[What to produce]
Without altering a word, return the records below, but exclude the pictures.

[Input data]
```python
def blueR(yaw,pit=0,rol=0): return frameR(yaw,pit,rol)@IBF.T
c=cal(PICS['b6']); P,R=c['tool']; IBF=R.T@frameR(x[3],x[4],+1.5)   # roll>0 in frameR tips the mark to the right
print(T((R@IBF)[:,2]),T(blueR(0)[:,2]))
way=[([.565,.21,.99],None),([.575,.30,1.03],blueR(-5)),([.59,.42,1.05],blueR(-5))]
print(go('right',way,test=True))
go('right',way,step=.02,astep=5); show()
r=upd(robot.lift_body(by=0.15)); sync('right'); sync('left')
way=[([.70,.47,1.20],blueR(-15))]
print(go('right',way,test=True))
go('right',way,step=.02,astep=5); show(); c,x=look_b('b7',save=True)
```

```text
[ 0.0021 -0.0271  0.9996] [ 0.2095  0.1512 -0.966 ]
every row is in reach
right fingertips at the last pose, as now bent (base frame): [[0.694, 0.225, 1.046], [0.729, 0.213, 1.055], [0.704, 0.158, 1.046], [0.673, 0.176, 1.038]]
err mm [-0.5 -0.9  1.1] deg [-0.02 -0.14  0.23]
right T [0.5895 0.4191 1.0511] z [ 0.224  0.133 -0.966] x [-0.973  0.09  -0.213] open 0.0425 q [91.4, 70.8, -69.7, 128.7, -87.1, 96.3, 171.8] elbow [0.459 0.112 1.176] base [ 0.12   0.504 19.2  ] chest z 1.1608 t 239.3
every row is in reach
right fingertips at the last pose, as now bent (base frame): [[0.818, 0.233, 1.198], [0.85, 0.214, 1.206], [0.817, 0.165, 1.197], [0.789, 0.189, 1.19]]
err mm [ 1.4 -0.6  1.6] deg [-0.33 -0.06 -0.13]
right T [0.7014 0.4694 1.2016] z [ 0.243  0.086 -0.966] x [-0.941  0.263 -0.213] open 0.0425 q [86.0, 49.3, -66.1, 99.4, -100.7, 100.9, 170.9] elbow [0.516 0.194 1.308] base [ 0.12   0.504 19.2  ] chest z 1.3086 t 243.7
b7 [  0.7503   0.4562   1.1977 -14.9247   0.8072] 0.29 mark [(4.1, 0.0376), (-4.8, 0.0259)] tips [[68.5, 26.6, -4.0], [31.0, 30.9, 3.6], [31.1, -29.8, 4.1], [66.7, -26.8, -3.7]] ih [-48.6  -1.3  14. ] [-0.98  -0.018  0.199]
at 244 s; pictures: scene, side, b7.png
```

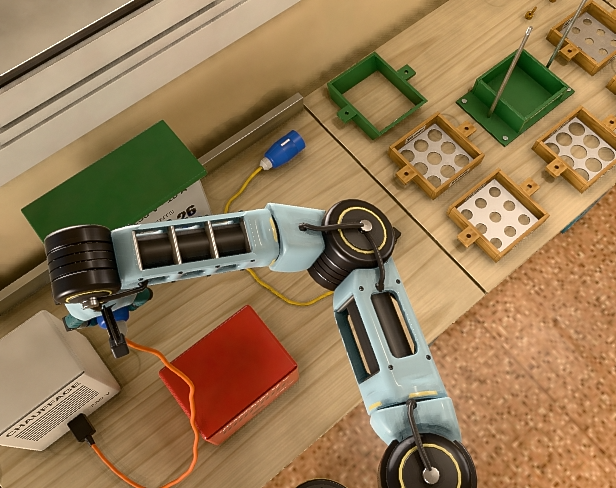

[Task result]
```python
def blueR(yaw,pit=0,rol=0): return frameR(yaw,pit,rol)@IBF.T
c=cal(PICS['b6']); P,R=c['tool']; IBF=R.T@frameR(x[3],x[4],+1.5)   # roll>0 in frameR tips the mark to the right
print(T((R@IBF)[:,2]),T(blueR(0)[:,2]))
way=[([.565,.21,.99],None),([.575,.30,1.03],blueR(-5)),([.59,.42,1.05],blueR(-5))]
print(go('right',way,test=True))
go('right',way,step=.02,astep=5); show()
r=upd(robot.lift_body(by=0.15)); sync('right'); sync('left')
way=[([.70,.47,1.20],blueR(-15))]
print(go('right',way,test=True))
go('right',way,step=.02,astep=5); show(); c,x=look_b('b7',save=True)
```

```text
[ 0.0021 -0.0271  0.9996] [ 0.2095  0.1512 -0.966 ]
every row is in reach
right fingertips at the last pose, as now bent (base frame): [[0.694, 0.225, 1.046], [0.729, 0.213, 1.055], [0.704, 0.158, 1.046], [0.673, 0.176, 1.038]]
err mm [-0.5 -0.9  1.1] deg [-0.02 -0.14  0.23]
right T [0.5895 0.4191 1.0511] z [ 0.224  0.133 -0.966] x [-0.973  0.09  -0.213] open 0.0425 q [91.4, 70.8, -69.7, 128.7, -87.1, 96.3, 171.8] elbow [0.459 0.112 1.176] base [ 0.12   0.504 19.2  ] chest z 1.1608 t 239.3
every row is in reach
right fingertips at the last pose, as now bent (base frame): [[0.818, 0.233, 1.198], [0.85, 0.214, 1.206], [0.817, 0.165, 1.197], [0.789, 0.189, 1.19]]
err mm [ 1.4 -0.6  1.6] deg [-0.33 -0.06 -0.13]
right T [0.7014 0.4694 1.2016] z [ 0.243  0.086 -0.966] x [-0.941  0.263 -0.213] open 0.0425 q [86.0, 49.3, -66.1, 99.4, -100.7, 100.9, 170.9] elbow [0.516 0.194 1.308] base [ 0.12   0.504 19.2  ] chest z 1.3086 t 243.7
b7 [  0.7503   0.4562   1.1977 -14.9247   0.8072] 0.29 mark [(4.1, 0.0376), (-4.8, 0.0259)] tips [[68.5, 26.6, -4.0], [31.0, 30.9, 3.6], [31.1, -29.8, 4.1], [66.7, -26.8, -3.7]] ih [-48.6  -1.3  14. ] [-0.98  -0.018  0.199]
at 244 s; pictures: scene, side, b7.png
```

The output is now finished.